The function of constant-velocity joints, or CV joints, in a vehicle is to help transfer power to the wheels from your transmission. Power is transmitted at a consistent speed of rotation when there isn’t much friction. In other words, power from the engine is transferred smoothly to the wheels of the vehicle, no matter the angle of the steering wheel.

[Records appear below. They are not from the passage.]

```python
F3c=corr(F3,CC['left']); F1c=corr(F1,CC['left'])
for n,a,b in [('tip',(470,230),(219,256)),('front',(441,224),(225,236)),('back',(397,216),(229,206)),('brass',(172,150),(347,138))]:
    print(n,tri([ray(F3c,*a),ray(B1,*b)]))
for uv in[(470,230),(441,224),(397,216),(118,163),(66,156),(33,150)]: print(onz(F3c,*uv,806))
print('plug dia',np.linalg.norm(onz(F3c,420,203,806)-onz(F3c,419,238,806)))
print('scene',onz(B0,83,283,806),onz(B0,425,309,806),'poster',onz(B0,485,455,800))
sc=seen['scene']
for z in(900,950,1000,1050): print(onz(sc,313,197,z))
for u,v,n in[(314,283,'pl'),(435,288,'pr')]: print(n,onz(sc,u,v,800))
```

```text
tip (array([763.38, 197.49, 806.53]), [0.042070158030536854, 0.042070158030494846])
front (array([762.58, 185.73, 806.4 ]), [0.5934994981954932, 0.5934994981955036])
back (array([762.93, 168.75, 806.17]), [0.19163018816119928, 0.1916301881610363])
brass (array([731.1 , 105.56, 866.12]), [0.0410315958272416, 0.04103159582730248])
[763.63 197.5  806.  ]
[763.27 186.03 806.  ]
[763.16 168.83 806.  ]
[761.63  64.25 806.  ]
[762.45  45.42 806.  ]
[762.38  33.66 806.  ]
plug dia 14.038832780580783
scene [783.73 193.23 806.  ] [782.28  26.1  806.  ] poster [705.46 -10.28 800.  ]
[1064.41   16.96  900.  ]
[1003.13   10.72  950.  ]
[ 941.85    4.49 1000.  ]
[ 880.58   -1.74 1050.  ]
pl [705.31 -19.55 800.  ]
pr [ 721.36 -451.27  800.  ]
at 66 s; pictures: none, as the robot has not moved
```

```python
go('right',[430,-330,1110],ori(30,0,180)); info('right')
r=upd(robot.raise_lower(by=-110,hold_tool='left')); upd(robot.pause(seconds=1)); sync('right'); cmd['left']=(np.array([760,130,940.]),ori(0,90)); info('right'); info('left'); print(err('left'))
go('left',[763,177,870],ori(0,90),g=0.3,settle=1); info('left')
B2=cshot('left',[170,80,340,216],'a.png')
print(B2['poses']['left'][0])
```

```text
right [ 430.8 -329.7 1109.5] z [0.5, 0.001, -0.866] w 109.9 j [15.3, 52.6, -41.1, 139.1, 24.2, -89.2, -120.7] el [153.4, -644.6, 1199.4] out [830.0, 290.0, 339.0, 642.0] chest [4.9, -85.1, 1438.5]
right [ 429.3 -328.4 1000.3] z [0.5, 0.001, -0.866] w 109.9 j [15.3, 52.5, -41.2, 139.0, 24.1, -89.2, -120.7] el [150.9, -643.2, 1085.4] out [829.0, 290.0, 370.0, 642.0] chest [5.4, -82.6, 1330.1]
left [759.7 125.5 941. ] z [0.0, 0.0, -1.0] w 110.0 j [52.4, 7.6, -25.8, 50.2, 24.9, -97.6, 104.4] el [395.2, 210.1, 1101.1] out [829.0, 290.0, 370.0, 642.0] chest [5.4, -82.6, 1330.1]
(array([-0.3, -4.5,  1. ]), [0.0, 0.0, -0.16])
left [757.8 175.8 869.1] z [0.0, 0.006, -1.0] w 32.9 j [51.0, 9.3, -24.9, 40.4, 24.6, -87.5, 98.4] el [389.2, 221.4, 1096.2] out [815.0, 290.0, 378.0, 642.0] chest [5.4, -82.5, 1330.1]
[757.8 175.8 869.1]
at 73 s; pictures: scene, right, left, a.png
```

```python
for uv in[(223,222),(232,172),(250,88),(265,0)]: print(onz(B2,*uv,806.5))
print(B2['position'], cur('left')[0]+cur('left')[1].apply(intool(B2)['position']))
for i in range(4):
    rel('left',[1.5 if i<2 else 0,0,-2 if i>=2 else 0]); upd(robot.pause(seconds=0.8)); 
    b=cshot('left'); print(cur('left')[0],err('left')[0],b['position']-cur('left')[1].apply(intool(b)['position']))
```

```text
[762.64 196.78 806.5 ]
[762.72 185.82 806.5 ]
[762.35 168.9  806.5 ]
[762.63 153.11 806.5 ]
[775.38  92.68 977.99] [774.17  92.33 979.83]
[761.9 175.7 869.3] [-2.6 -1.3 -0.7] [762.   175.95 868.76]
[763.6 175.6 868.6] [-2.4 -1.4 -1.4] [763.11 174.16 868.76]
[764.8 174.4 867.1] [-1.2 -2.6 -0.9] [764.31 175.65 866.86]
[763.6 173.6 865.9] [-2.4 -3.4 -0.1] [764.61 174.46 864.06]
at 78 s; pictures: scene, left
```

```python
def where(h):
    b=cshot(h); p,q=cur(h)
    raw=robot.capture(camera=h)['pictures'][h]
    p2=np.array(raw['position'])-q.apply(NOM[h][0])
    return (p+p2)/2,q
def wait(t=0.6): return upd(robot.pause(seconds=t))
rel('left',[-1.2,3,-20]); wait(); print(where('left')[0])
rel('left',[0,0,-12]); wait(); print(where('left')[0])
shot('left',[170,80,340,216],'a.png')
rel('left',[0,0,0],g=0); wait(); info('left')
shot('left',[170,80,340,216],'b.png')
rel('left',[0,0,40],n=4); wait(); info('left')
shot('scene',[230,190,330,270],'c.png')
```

You will find CV joints in all-wheel drive and front-wheel drive vehicles. As for rear-wheel drive vehicles that have separate rear suspensions, the half-shafts’ ends of the rear axle will have CV joints in them. There is a rubber boot which protects the CV joints called a “CV gaiter”, as well as an outer and an inner joint.
Top 5 Bad CV Joint Symptoms
There are certain warning signs to look out for when it comes to CV joint failure. Below are the 5 most common symptoms of a bad CV joint:
#1 – Tire Edge Grease
When you spot grease along the edge of your tire, particular from a tear or tiny crack, it could be a sign you could have a bad CV joint. A significantly damaged CV joint means darker colored grease might be visible on the rim and wheel’s interior.
#2 – Turning Causes Loud Noises
When you turn the steering wheel and hear noises such as a clicking sound or popping sound, it’s very likely you have a broken or worn CV joint. You can test this by doing the following:
- Shift the gear into reverse
- Turn the wheel all the way to one side,
- Step on the gas pedal.
You will be going in a circle, so make sure the area around you is clear. As you move backward in a circle, the popping sounds should get louder if you have a bad CV joint. You’ll either have to replace the joint or the entire shaft assembly.
#3 – Bouncy Driving
You likely have a faulty CV joint if you’re driving on a flat paved road and your vehicle is still bouncing around. You can verify this by going to an auto shop that repairs transmissions.
#4 – Vibrations
A worn or damaged CV joint will vibrate while you’re driving. CV joints in this condition will not be able to balance properly during rotation. The more you accelerate, the more intense the vibrations will become.
When vibrations become too excessive, the vehicle will become more difficult to control and your overall riding experience will be impacted. This means the drive will become less comfortable and less safe for everyone in the car. The only solution here is to replace the CV joint.
#5 – Movement Causes Knocking Sounds
A CV joint that has become worn out from being used too much will cause a knocking sound. This noise can come from the inner joint on a front-wheel drive car. For rear-wheel drive, it can come from either the outer or inner joints. Knocking sounds can also come from the differential gears.
To perform a self-diagnosis of the joint problem, put the vehicle in reverse and accelerate, then decelerate. Alternate back and forth between acceleration and deceleration and listen for louder knocking sounds. This is proof of a bad CV joint.
CV Joint Replacement Cost
A CV joint itself can cost between $95 and $210. Hiring a mechanic to perform a replacement will be between $165 and $800.
The price mainly depends on whether you’re replacing a double or single axle. The constant-velocity joint replacement cost of a double axle will be approximately twice as expensive as a single axle, with the parts cost for a double running between $150 and $400. This makes the total cost of hiring a mechanic to perform the replacement between $230 and $1180.
Another factor is the make and model of your vehicle and how difficult it will be for them to perform the replacement job. Obviously, the more time they need, the higher the service cost.
Remember, this is a large service job, so your auto technician or mechanic must also conduct a general safety inspection, particularly of the boots and axles. When the tires have grease on them, there may be a leak from the CV boots. Additionally, any big clicking sounds which occur as you turn will mean you may need to also replace the axle.